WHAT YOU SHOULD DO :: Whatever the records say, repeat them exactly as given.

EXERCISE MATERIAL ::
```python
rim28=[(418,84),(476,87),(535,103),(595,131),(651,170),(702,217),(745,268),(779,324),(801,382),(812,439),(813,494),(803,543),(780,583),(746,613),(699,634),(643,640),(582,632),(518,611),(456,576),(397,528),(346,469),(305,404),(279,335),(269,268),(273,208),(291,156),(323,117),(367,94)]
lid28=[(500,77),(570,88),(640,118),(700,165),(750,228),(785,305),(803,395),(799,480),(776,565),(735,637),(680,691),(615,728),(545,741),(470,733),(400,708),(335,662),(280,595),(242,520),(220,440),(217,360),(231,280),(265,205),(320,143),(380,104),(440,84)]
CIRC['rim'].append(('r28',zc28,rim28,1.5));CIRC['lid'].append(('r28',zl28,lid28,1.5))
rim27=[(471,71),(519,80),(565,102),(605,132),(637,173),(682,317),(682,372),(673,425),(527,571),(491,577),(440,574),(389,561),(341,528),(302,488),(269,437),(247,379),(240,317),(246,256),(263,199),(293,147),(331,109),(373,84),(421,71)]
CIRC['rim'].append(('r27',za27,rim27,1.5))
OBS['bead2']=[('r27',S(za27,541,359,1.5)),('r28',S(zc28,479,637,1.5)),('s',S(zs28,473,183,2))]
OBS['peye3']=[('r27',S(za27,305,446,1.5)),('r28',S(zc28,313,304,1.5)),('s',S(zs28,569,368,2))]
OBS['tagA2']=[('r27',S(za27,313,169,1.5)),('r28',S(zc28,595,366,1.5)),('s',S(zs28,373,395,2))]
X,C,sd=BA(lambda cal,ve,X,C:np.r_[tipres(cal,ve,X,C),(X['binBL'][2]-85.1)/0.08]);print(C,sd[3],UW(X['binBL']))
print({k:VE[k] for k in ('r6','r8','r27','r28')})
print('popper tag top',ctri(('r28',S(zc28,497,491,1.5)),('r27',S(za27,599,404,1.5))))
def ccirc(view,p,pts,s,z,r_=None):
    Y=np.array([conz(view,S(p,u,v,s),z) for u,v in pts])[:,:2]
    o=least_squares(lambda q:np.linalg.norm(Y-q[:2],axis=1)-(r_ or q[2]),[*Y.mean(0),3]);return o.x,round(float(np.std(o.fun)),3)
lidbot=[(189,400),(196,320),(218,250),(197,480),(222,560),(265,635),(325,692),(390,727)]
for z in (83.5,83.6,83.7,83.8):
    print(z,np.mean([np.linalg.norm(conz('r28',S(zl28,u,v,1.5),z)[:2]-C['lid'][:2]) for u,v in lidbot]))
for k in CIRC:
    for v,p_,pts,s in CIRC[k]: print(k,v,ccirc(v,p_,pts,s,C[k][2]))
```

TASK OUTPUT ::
```python
rim28=[(418,84),(476,87),(535,103),(595,131),(651,170),(702,217),(745,268),(779,324),(801,382),(812,439),(813,494),(803,543),(780,583),(746,613),(699,634),(643,640),(582,632),(518,611),(456,576),(397,528),(346,469),(305,404),(279,335),(269,268),(273,208),(291,156),(323,117),(367,94)]
lid28=[(500,77),(570,88),(640,118),(700,165),(750,228),(785,305),(803,395),(799,480),(776,565),(735,637),(680,691),(615,728),(545,741),(470,733),(400,708),(335,662),(280,595),(242,520),(220,440),(217,360),(231,280),(265,205),(320,143),(380,104),(440,84)]
CIRC['rim'].append(('r28',zc28,rim28,1.5));CIRC['lid'].append(('r28',zl28,lid28,1.5))
rim27=[(471,71),(519,80),(565,102),(605,132),(637,173),(682,317),(682,372),(673,425),(527,571),(491,577),(440,574),(389,561),(341,528),(302,488),(269,437),(247,379),(240,317),(246,256),(263,199),(293,147),(331,109),(373,84),(421,71)]
CIRC['rim'].append(('r27',za27,rim27,1.5))
OBS['bead2']=[('r27',S(za27,541,359,1.5)),('r28',S(zc28,479,637,1.5)),('s',S(zs28,473,183,2))]
OBS['peye3']=[('r27',S(za27,305,446,1.5)),('r28',S(zc28,313,304,1.5)),('s',S(zs28,569,368,2))]
OBS['tagA2']=[('r27',S(za27,313,169,1.5)),('r28',S(zc28,595,366,1.5)),('s',S(zs28,373,395,2))]
X,C,sd=BA(lambda cal,ve,X,C:np.r_[tipres(cal,ve,X,C),(X['binBL'][2]-85.1)/0.08]);print(C,sd[3],UW(X['binBL']))
print({k:VE[k] for k in ('r6','r8','r27','r28')})
print('popper tag top',ctri(('r28',S(zc28,497,491,1.5)),('r27',S(za27,599,404,1.5))))
def ccirc(view,p,pts,s,z,r_=None):
    Y=np.array([conz(view,S(p,u,v,s),z) for u,v in pts])[:,:2]
    o=least_squares(lambda q:np.linalg.norm(Y-q[:2],axis=1)-(r_ or q[2]),[*Y.mean(0),3]);return o.x,round(float(np.std(o.fun)),3)
lidbot=[(189,400),(196,320),(218,250),(197,480),(222,560),(265,635),(325,692),(390,727)]
for z in (83.5,83.6,83.7,83.8):
    print(z,np.mean([np.linalg.norm(conz('r28',S(zl28,u,v,1.5),z)[:2]-C['lid'][:2]) for u,v in lidbot]))
for k in CIRC:
    for v,p_,pts,s in CIRC[k]: print(k,v,ccirc(v,p_,pts,s,C[k][2]))
```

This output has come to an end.